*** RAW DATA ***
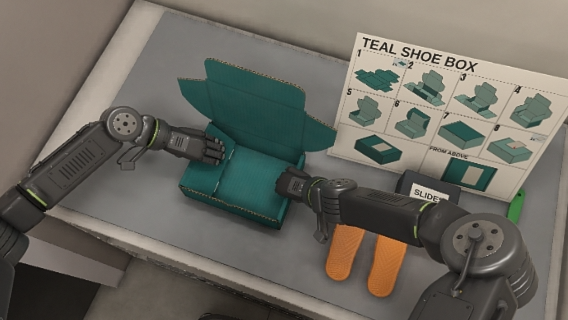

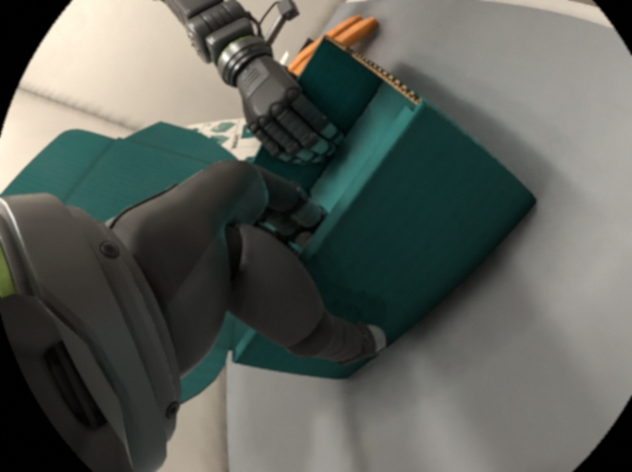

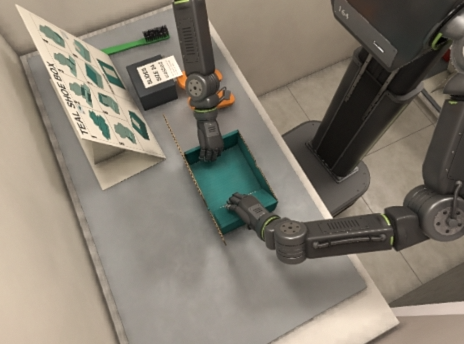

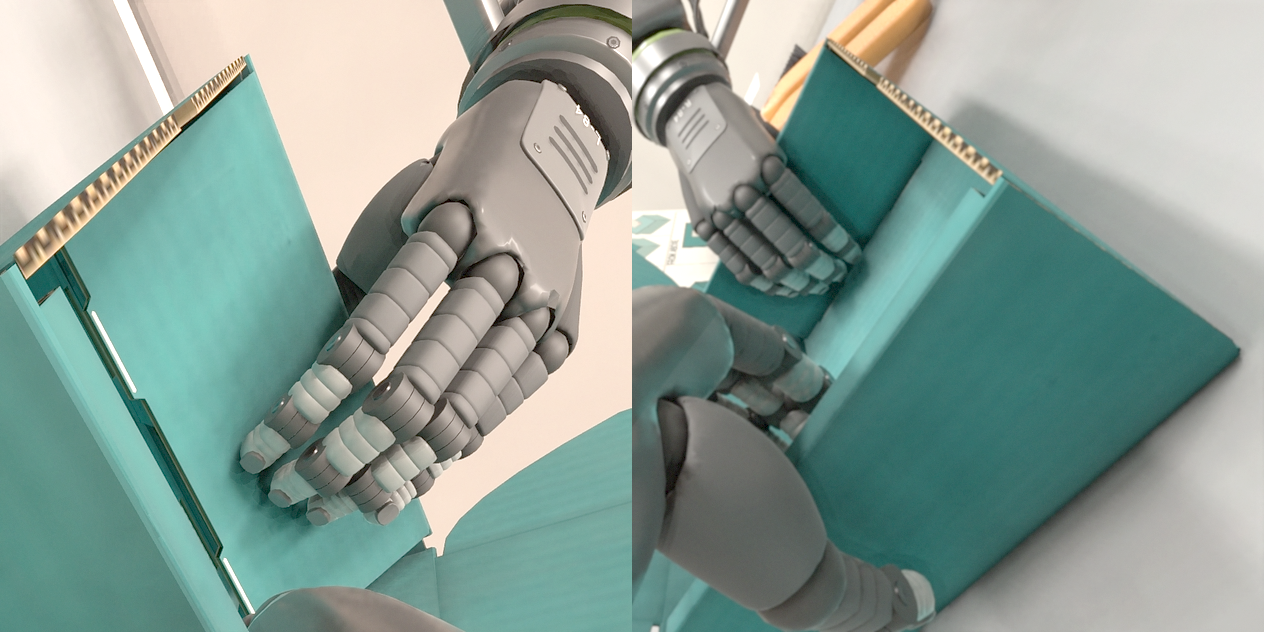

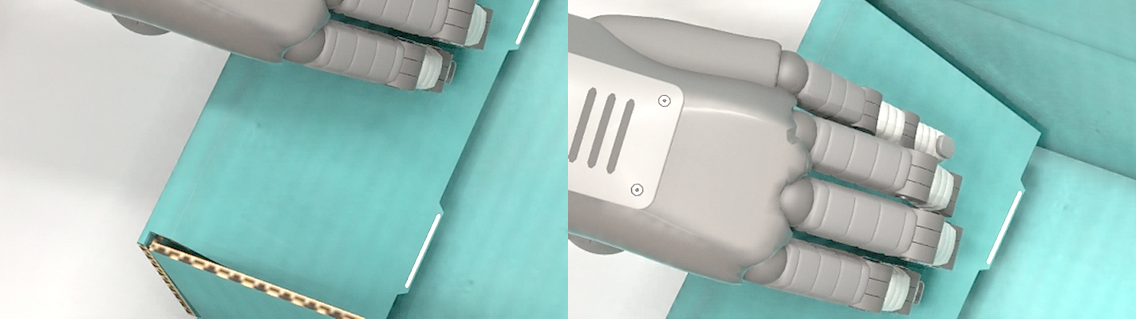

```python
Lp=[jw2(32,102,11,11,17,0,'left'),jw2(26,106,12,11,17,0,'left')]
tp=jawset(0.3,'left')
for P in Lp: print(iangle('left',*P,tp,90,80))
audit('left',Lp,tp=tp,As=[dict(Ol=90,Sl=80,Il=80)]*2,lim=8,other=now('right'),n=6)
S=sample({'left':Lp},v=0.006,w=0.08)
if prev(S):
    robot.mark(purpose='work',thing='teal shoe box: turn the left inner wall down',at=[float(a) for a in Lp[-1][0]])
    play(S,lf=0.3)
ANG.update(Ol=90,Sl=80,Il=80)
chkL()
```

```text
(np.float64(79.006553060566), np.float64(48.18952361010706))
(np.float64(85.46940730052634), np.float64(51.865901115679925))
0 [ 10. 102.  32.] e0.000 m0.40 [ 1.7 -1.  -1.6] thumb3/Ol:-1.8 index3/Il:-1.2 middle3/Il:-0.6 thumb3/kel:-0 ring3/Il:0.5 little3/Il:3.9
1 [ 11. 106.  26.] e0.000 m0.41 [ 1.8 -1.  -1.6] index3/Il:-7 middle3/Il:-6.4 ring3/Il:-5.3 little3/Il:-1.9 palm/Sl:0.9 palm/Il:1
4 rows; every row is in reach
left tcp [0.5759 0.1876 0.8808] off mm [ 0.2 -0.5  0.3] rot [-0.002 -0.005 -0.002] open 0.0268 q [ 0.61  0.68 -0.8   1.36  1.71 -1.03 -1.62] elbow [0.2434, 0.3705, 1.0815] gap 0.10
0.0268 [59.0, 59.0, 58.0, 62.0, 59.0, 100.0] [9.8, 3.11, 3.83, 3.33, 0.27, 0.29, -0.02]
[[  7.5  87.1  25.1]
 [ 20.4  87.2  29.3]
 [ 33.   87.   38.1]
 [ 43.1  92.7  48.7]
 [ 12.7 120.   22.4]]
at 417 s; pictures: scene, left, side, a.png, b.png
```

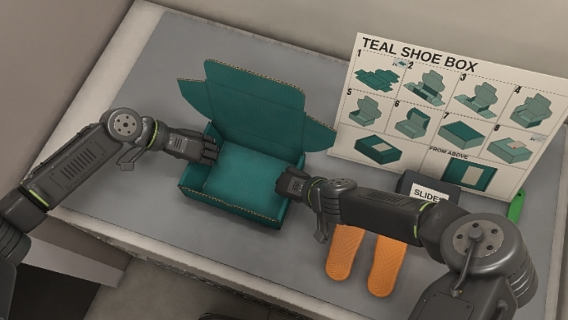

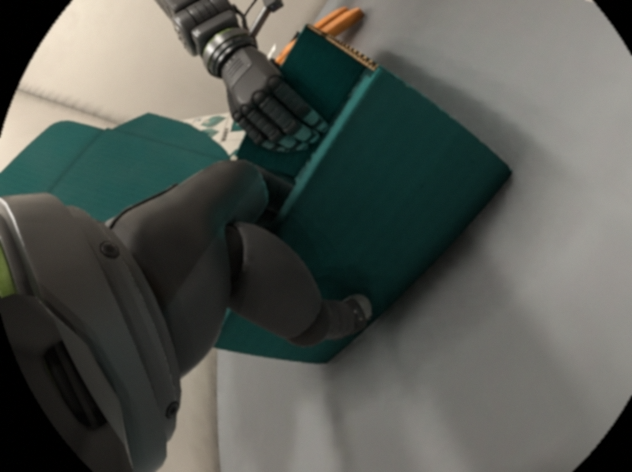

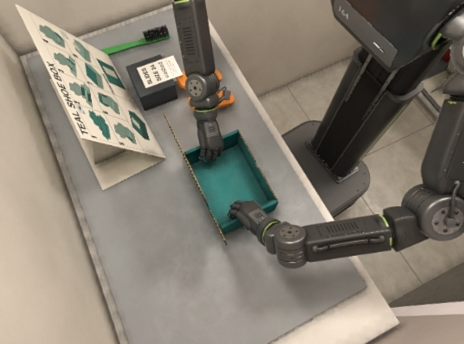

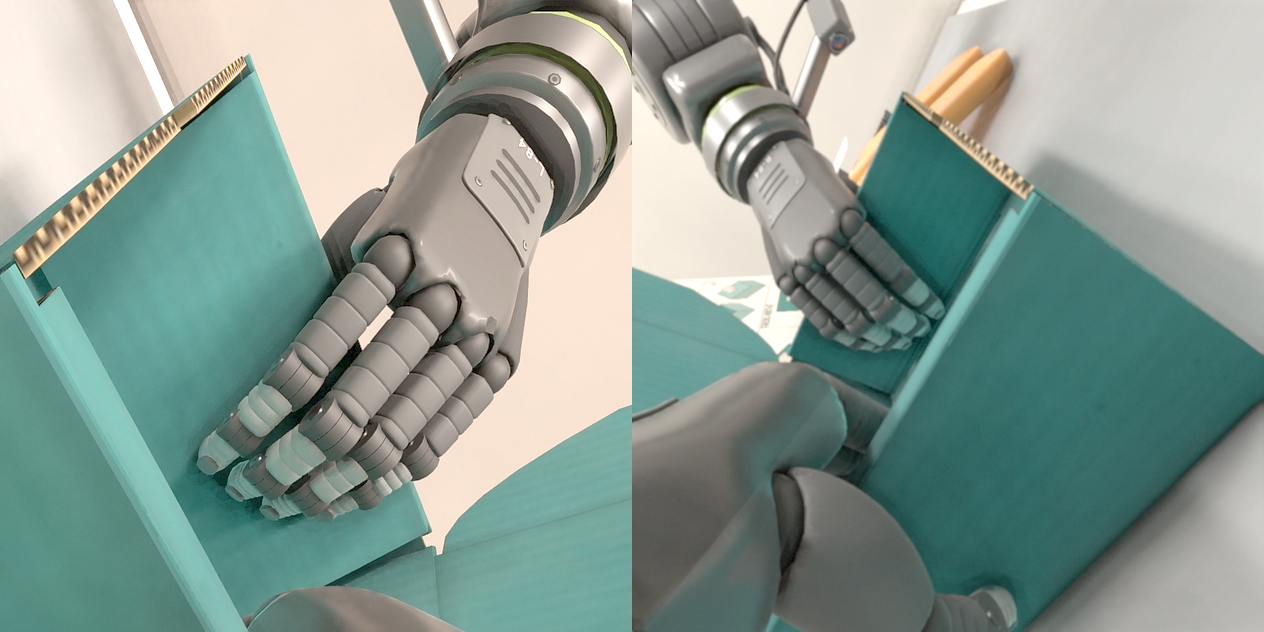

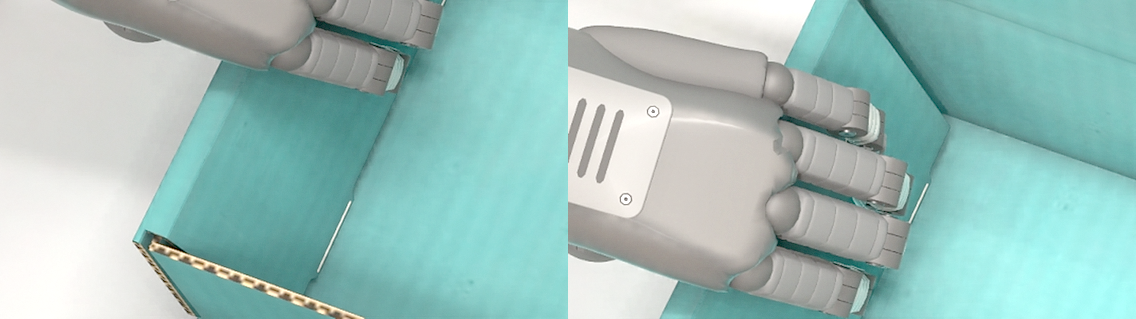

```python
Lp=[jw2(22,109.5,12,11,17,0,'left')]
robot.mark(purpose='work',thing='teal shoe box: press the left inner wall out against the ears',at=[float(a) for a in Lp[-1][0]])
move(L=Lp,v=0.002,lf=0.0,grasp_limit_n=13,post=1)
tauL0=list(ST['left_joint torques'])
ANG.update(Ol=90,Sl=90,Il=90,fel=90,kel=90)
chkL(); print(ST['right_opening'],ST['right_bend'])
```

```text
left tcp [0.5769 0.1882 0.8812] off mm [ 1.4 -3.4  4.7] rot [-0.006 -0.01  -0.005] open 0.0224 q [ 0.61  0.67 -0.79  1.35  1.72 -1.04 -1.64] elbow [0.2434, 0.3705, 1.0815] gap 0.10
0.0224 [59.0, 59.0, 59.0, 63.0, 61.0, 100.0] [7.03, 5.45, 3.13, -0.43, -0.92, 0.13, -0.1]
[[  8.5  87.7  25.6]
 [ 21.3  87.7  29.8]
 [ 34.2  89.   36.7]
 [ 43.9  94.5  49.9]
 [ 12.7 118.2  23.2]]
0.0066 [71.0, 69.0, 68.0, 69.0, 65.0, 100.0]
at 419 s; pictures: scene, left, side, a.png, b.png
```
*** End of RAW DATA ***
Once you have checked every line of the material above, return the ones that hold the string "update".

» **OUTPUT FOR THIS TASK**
ANG.update(Ol=90,Sl=80,Il=80)
ANG.update(Ol=90,Sl=90,Il=90,fel=90,kel=90)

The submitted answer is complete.